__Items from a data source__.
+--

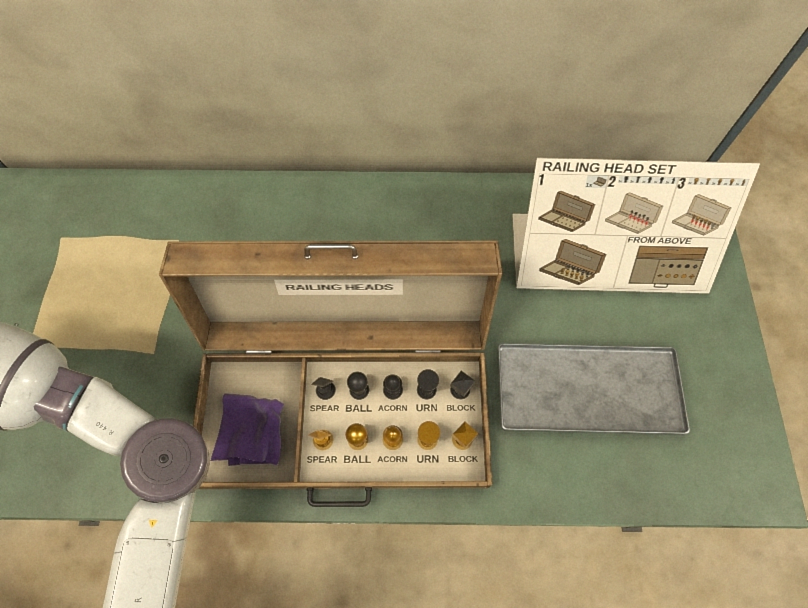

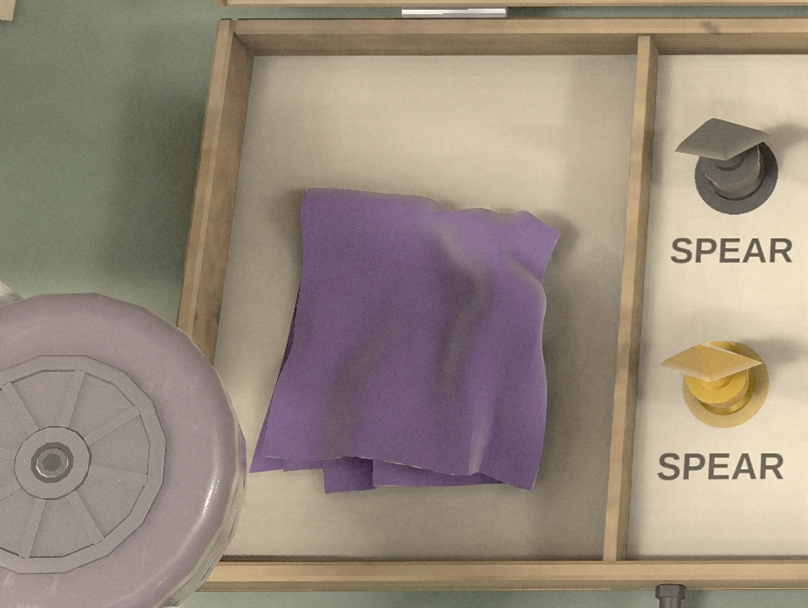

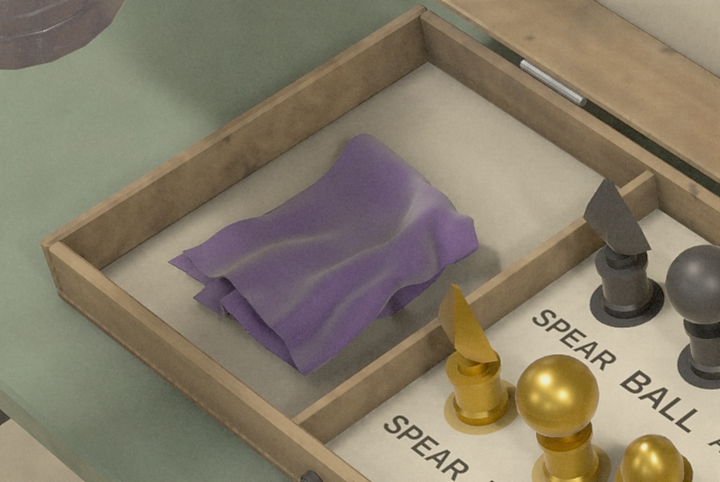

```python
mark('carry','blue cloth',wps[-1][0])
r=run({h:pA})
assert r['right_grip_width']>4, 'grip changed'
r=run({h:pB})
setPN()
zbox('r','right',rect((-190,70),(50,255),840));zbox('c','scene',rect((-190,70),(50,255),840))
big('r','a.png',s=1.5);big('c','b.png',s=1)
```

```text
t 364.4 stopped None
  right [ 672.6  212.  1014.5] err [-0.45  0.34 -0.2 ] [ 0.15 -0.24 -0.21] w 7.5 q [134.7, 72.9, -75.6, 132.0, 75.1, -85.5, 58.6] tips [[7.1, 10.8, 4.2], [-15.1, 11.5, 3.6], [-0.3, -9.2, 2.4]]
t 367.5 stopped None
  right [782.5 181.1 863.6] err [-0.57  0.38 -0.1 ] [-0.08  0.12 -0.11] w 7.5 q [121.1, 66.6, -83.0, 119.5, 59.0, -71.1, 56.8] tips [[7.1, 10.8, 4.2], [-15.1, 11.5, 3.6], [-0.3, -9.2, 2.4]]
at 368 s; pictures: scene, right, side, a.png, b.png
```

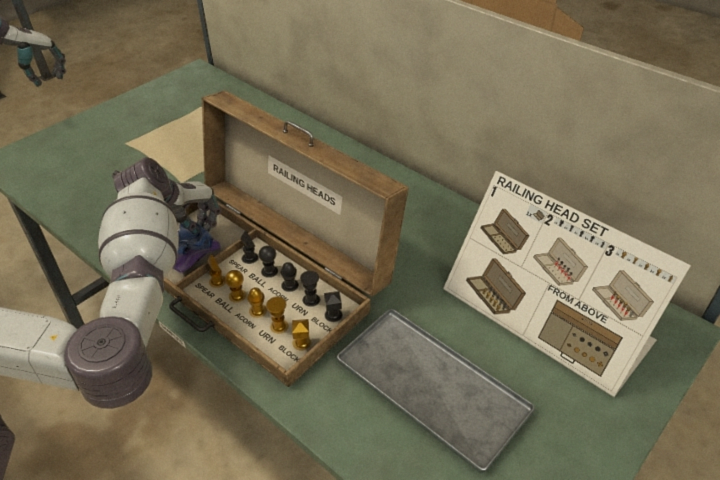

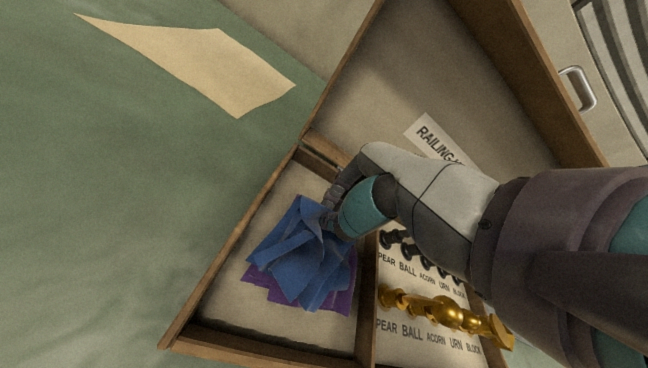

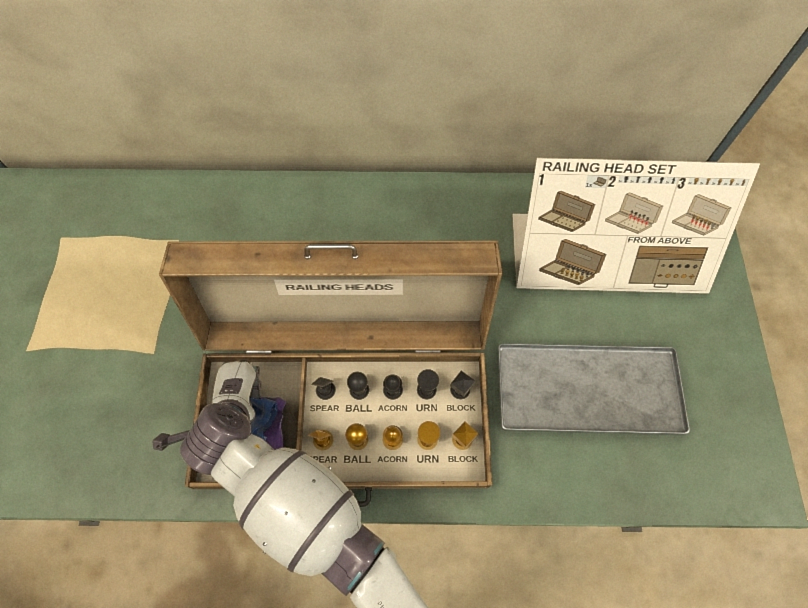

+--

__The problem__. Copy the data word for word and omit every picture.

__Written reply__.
```python
mark('carry','blue cloth',wps[-1][0])
r=run({h:pA})
assert r['right_grip_width']>4, 'grip changed'
r=run({h:pB})
setPN()
zbox('r','right',rect((-190,70),(50,255),840));zbox('c','scene',rect((-190,70),(50,255),840))
big('r','a.png',s=1.5);big('c','b.png',s=1)
```

```text
t 364.4 stopped None
  right [ 672.6  212.  1014.5] err [-0.45  0.34 -0.2 ] [ 0.15 -0.24 -0.21] w 7.5 q [134.7, 72.9, -75.6, 132.0, 75.1, -85.5, 58.6] tips [[7.1, 10.8, 4.2], [-15.1, 11.5, 3.6], [-0.3, -9.2, 2.4]]
t 367.5 stopped None
  right [782.5 181.1 863.6] err [-0.57  0.38 -0.1 ] [-0.08  0.12 -0.11] w 7.5 q [121.1, 66.6, -83.0, 119.5, 59.0, -71.1, 56.8] tips [[7.1, 10.8, 4.2], [-15.1, 11.5, 3.6], [-0.3, -9.2, 2.4]]
at 368 s; pictures: scene, right, side, a.png, b.png
```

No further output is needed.